Nowadays, computers become more and more presented in everyday life of the general population. Involved in professional as well as personal activities to perform tasks more and more complex, computer accessibility needs to be greatly improved. Notably a human-computer interaction can become more effective if the communication between computers and users mimic as much as possible the way human beings interact between each other. One way to achieve this is to provide them the ability to analyze the behavior of the user in order to give them access to other dimensions of the social communication that are unattainable through the keyboard instructions. Computers may then be able to better answer the user’s expectations.

The human face is an important and complex communication channel and it is considered as one of the most ecologically relevant entities for visual perception. Expressive changes in the face are a rich source of cues about intra and interpersonal indicators and functions of emotion. Facial expressions communicate information from which we can quickly infer the state of mind of our peers, and adjust our behavior accordingly (Darwin, 1872). Facial expressions are a visible manifestation of the emotional state, cognitive activity, intention, personality, and psychopathology of a person (Donato et al., 1999). It is said that 55% of the communicating feeling is conveyed by the facial expressions while only 7% by the linguistic language and 38% by the paralanguage (Mehrabian, 1968). This implies that facial expressions play an important role in human communication. Human-computer interaction will then definitively benefit from automated facial expression recognition.

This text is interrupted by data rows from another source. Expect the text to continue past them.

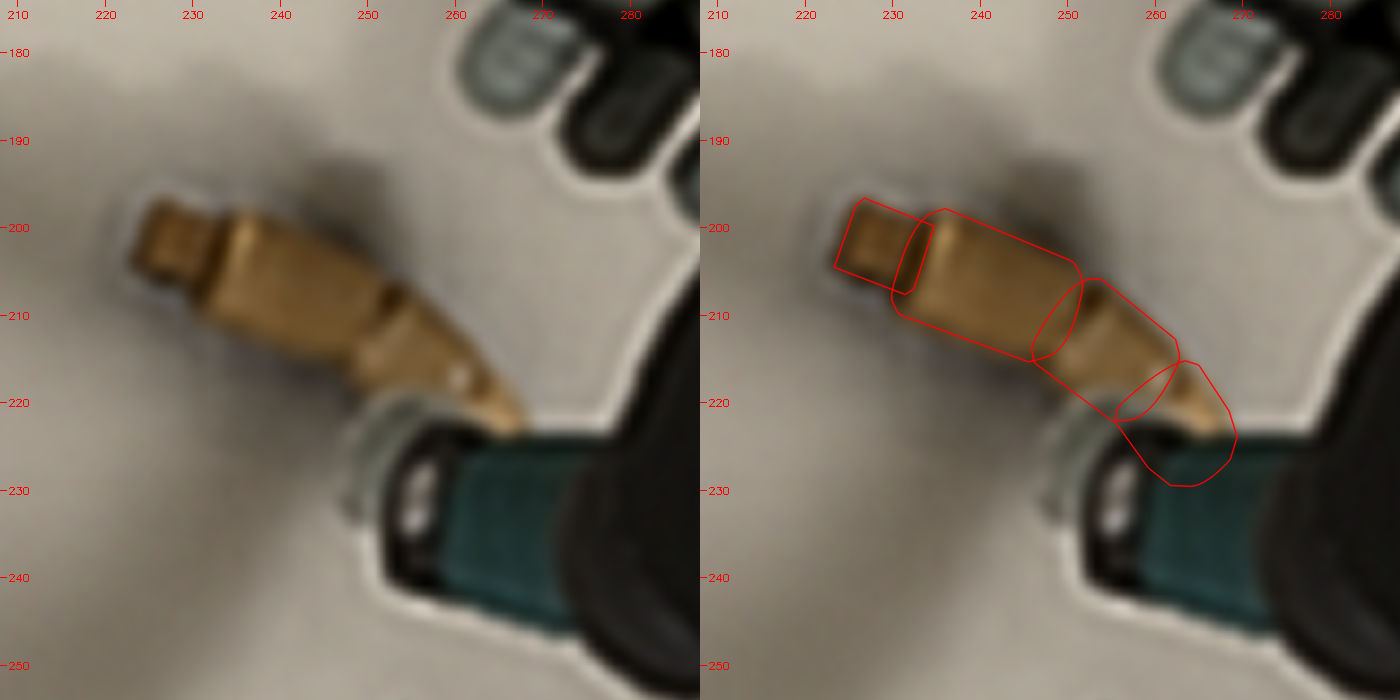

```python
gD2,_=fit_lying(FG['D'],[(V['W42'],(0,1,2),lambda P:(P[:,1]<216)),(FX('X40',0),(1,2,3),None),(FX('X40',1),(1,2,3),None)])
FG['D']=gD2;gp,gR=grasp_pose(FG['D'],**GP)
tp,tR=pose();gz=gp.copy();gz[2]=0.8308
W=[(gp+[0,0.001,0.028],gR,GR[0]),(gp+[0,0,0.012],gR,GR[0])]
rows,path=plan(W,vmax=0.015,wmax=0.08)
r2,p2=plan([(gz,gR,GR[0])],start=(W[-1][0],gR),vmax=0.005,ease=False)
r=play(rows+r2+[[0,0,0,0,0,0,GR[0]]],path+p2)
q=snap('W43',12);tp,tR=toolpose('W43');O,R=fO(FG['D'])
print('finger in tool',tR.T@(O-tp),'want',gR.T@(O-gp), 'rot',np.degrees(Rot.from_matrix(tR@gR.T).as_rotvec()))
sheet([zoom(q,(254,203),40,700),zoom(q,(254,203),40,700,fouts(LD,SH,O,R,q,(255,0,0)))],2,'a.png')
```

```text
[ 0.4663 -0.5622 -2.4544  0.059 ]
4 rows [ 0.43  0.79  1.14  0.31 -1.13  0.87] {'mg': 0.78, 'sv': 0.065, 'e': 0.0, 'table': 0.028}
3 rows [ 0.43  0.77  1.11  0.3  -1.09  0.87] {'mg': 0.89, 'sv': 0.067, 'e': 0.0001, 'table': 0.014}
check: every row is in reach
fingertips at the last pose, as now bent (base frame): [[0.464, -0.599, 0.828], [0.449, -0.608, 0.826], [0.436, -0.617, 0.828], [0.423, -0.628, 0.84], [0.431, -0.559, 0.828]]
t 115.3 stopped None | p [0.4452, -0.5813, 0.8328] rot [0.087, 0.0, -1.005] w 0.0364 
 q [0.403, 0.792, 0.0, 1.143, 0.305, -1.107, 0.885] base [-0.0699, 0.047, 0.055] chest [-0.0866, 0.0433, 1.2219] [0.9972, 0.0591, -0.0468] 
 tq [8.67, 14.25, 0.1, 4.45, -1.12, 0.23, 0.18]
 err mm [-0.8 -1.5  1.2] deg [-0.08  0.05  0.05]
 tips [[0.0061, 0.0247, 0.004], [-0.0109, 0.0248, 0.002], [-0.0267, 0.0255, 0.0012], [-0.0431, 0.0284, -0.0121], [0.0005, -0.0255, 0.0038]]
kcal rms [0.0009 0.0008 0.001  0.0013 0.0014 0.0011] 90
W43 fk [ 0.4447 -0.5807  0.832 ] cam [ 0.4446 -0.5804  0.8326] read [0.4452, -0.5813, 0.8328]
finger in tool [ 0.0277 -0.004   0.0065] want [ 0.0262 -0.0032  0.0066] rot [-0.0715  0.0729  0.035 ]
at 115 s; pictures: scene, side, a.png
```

In this chapter, we address the issue of automatic recognition of facial expression. The development of such a system constitutes a significant challenge because of the many constraints that are imposed by its application in a real world context (Pantic & Bartlett, 2007). In particular, this system should be able to provide relevant information with great accuracy and work under harsh conditions without demanding too many interventions from the user. Based on these considerations, there have been major advances in computer vision over the past 15 years applying advanced techniques of image and video processing for the recognition of facial expressions.

This chapter introduces advances in computer vision for facial expression classification. First, we describe the most comment and useful representation of facial expressions. Then, after briefly presenting the different approaches and limits of facial feature extraction methods, we survey the state of the art of automatic facial expression systems, discussing their achievements and their limitations. In order to go beyond the computational approach, we make an original introduction to the psychology of visual perception, focusing on the most recent available data of facial expression recognition by humans and we show how research in facial expression classification may favorably take advantage of a multidisciplinary approach. Finally, we describe one of the most recently proposed contributions for the recognition of the six basic facial expressions, which deals with some of the current challenges and limitations faced by the automatic facial expression community.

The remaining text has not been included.